Abstract

HDV is the causative agent of hepatitis D and is associated with both acute and chronic hepatitis. HDV infection occurs worldwide, and the prevalence is reported to be highest in the Mediterranean region, the Middle East, central and northern Asia, west and central Africa, Taiwan, and the Amazon basin. HDV requires the helper function of HBV to provide the hepatitis B surface antigen to complete its life cycle. The complete infectious virion is composed of an outer lipoprotein envelope, consisting of small, middle, and large hepatitis B surface antigen, that surrounds an inner ribonucleoprotein. The ribonucleoprotein consists of the small and large hepatitis delta antigen complexed to the viral genome. Eight major genotypes have been reported.

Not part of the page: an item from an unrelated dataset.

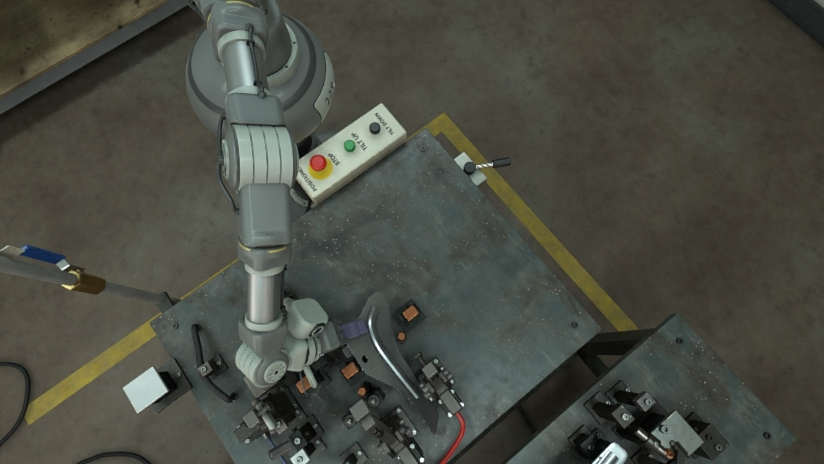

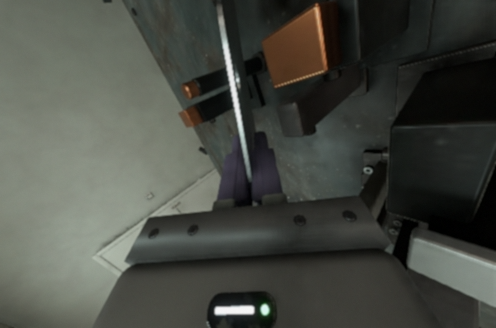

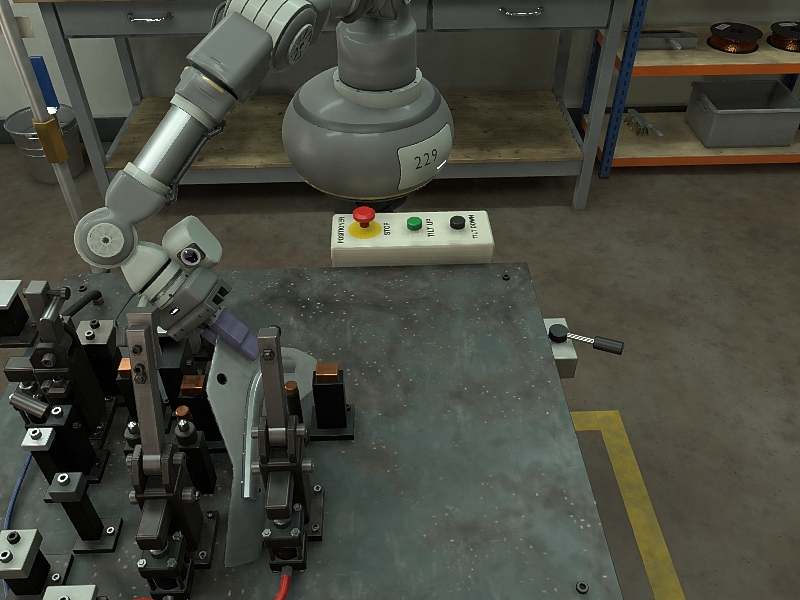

Clinically, acute HDV infection may occur either as a coinfection simultaneously with HBV or as a superinfection in which HDV infection is superimposed in a person with chronic HBV infection. Most cases of acute HDV coinfection resolve spontaneously, whereas most cases of acute HDV superinfection become chronic. The natural history of chronic HDV infection is variable, ranging from mild chronic hepatitis to severe hepatitis with rapid progression to cirrhosis and hepatic decompensation. Chronic HDV infection is associated with an increased frequency of cirrhosis, HCC, and mortality compared with chronic HBV infection. There is no effective treatment for chronic HDV infection; peginterferon α may be used in selected cases. Several promising host targeting agents with demonstrable antiviral activity are in development. LT remains an option for patients with decompensated cirrhosis.